You should not program either of the two frequencies (for TX) with out permission of the licensee's (ABC & XYZ). They are responsible for FCC compliance in order to keep their licenses valid. I also believe that the FCC has restrictions on radio shops/dealers that require them to confirm license's before programming radios.... may just be good business practice....

$.02
 

ladn

Member
Premium Subscriber
Joined
Oct 25, 2008
Messages
307
Location
Southern California
Let's say a guy works for ABC Well Servicing, who provides him a two way radio for use at work. He buys a Baofeng he wants to program to use in place of his work radio. ABC contracts to XYZ Pressure Pumping on a regular basis. He asks me if I can program his radio to talk to XYZ as well as ABC.
In addition to the afore mentioned licensing and type acceptance issues, the guy who wants the interopperable radio programming would need to provide a radio that's compatible with both ABC and XYZ systems in terms of frequencies and modulation. AND both ABC and XYZ would need to have sufficient "extra" unit allocations on their licenses to allow for the addition of another radio.

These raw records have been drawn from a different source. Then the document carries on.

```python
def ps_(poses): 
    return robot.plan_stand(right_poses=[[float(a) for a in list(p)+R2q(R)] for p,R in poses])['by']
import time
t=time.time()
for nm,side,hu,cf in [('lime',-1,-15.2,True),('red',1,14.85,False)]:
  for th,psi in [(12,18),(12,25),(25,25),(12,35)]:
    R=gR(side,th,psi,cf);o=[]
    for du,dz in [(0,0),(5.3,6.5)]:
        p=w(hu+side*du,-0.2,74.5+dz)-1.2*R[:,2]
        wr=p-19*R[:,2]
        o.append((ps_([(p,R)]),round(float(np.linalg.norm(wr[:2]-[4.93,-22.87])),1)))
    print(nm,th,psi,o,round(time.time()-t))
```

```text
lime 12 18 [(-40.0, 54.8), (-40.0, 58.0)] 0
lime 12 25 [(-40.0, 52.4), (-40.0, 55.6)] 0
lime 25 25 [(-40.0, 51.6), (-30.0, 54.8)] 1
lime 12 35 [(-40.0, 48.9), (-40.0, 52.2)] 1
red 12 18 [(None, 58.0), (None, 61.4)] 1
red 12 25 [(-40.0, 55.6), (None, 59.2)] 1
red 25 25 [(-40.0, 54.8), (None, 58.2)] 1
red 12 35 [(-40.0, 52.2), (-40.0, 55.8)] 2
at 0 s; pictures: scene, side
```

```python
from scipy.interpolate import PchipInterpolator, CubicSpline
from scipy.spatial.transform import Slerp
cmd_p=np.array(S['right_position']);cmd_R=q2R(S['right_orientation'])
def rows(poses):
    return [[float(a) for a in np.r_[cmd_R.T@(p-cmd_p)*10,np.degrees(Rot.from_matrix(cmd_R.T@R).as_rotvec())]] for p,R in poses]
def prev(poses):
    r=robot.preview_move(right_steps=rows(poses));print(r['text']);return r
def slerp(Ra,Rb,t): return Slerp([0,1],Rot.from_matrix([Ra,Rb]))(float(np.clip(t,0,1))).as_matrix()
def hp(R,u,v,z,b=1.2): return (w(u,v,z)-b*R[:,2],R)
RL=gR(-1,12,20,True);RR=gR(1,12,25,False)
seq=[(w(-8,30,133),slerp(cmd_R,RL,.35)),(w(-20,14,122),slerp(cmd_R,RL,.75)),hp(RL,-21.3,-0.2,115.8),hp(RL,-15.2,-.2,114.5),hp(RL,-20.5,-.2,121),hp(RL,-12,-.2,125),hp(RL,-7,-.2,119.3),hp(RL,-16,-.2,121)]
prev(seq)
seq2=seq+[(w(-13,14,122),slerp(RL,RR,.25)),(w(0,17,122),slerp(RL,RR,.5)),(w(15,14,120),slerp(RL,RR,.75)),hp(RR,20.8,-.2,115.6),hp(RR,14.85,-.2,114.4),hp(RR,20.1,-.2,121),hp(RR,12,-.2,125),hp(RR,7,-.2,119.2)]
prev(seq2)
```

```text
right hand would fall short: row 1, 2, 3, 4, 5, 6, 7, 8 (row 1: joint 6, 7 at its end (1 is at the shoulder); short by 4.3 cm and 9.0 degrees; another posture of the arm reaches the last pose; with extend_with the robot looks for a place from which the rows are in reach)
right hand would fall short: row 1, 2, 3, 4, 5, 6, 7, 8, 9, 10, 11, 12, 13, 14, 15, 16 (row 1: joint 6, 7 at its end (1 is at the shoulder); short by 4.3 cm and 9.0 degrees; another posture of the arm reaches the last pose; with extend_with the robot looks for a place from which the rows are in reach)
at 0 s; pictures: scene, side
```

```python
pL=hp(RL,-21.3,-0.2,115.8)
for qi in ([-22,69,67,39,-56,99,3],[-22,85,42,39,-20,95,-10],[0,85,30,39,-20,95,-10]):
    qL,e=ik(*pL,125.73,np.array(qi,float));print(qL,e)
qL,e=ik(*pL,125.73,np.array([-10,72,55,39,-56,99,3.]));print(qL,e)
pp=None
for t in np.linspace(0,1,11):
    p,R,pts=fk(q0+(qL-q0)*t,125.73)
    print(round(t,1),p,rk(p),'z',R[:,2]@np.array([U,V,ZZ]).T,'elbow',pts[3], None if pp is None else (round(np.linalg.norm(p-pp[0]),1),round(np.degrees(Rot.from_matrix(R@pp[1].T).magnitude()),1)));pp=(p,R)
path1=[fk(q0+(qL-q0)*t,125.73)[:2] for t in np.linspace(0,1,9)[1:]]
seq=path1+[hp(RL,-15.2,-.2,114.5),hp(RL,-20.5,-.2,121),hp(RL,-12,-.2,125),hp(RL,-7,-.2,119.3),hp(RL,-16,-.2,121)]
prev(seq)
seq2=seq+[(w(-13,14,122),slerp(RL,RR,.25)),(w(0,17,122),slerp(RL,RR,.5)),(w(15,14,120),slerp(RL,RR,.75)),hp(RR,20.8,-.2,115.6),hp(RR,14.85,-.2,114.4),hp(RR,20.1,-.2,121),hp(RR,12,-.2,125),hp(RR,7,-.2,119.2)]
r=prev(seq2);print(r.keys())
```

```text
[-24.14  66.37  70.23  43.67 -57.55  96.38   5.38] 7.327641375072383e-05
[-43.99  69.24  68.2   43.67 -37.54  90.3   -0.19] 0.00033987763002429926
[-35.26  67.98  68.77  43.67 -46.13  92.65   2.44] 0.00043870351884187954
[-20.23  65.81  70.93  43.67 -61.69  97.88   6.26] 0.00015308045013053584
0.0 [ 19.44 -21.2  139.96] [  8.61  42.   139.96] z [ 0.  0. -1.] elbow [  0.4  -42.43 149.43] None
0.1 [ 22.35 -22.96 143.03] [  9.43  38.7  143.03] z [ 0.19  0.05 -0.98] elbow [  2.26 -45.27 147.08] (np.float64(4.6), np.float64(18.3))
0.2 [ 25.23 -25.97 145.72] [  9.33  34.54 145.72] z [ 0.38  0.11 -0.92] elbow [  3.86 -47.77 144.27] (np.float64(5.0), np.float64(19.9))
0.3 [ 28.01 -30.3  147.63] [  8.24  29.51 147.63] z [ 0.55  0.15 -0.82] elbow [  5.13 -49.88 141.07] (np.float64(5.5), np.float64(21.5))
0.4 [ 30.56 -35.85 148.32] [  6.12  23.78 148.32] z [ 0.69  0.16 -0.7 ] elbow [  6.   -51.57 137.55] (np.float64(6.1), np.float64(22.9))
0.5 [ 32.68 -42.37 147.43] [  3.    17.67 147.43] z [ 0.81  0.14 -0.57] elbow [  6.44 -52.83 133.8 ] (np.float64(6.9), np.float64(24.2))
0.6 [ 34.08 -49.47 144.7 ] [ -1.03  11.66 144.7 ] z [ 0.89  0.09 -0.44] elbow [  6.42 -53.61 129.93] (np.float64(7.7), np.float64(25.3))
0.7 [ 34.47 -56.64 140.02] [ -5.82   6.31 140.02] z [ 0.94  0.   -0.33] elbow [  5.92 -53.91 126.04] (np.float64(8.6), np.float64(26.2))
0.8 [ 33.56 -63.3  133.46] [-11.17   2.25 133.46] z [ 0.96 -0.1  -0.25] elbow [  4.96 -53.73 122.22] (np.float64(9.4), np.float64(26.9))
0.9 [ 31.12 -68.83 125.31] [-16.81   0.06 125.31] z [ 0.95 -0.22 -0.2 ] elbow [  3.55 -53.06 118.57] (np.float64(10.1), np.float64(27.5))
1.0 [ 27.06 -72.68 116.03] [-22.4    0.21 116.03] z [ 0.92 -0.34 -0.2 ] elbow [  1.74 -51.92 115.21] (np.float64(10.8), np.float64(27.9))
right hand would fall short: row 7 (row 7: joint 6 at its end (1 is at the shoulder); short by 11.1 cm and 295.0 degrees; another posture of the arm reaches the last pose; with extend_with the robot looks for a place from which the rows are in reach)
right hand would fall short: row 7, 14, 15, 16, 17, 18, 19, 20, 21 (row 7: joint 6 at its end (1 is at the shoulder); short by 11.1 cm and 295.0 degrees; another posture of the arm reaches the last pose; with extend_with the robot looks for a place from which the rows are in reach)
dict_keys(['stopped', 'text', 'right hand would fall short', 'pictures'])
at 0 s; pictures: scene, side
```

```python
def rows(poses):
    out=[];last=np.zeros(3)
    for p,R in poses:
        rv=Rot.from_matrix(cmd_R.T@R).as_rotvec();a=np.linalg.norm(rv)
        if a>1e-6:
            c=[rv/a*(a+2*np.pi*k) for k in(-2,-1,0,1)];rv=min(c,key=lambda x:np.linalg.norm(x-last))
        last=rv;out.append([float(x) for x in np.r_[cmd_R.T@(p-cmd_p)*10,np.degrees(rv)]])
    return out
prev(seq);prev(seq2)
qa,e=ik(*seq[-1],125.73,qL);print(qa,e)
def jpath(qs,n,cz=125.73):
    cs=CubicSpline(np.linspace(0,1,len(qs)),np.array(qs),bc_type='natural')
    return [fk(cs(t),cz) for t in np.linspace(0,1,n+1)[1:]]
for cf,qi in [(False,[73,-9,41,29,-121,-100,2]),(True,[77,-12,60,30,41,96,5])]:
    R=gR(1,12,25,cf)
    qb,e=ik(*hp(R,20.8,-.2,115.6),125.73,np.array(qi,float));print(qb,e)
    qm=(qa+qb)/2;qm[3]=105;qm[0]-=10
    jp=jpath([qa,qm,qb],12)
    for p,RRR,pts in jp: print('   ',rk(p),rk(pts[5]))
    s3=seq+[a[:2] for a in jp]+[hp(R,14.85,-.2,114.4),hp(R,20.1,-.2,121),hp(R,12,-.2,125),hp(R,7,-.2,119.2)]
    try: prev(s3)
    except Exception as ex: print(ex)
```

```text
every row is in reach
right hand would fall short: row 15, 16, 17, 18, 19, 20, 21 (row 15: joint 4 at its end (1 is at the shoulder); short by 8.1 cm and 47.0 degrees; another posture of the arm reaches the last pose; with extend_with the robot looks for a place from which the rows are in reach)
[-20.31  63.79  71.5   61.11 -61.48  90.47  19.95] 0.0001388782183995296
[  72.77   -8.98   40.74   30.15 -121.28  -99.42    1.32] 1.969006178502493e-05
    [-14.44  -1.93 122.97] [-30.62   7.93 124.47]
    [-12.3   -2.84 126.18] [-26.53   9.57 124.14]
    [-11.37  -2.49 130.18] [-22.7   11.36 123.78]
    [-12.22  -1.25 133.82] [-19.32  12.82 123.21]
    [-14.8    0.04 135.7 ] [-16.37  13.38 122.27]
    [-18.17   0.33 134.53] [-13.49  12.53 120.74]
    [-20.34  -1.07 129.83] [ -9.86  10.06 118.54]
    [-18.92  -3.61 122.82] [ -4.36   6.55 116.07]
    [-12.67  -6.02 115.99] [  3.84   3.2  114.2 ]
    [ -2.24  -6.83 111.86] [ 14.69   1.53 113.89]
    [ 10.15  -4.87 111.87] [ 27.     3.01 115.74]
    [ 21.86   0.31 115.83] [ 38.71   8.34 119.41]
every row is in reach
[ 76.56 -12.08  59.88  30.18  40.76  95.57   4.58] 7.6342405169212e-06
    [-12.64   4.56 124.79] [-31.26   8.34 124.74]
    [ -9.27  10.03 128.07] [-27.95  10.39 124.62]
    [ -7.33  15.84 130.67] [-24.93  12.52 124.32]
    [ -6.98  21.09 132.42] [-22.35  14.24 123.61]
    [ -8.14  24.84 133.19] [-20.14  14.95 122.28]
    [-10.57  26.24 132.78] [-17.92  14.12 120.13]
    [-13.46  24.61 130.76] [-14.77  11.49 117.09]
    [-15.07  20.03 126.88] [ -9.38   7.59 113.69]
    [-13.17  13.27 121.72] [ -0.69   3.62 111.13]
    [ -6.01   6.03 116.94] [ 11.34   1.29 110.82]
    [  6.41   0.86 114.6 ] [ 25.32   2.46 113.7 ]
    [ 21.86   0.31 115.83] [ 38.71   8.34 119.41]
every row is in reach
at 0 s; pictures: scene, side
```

In addition to the authorization letters, you would do well to check the FCC ULS for he license information yourself.
 

fwradio

Texas DB Admin
Database Admin
Joined
Dec 19, 2002
Messages
298
Location
Fort Worth, Texas
eCFR — Code of Federal Regulations

(b) Except for frequencies used in accordance with §90.417, no person shall program into a transmitter frequencies for which the licensee using the transmitter is not authorized.
I was searching everywhere for that one. I knew I had seen it before. I use it to justify to customers that we will not program frequencies that they are not licensed or authorized in writing to transmit on.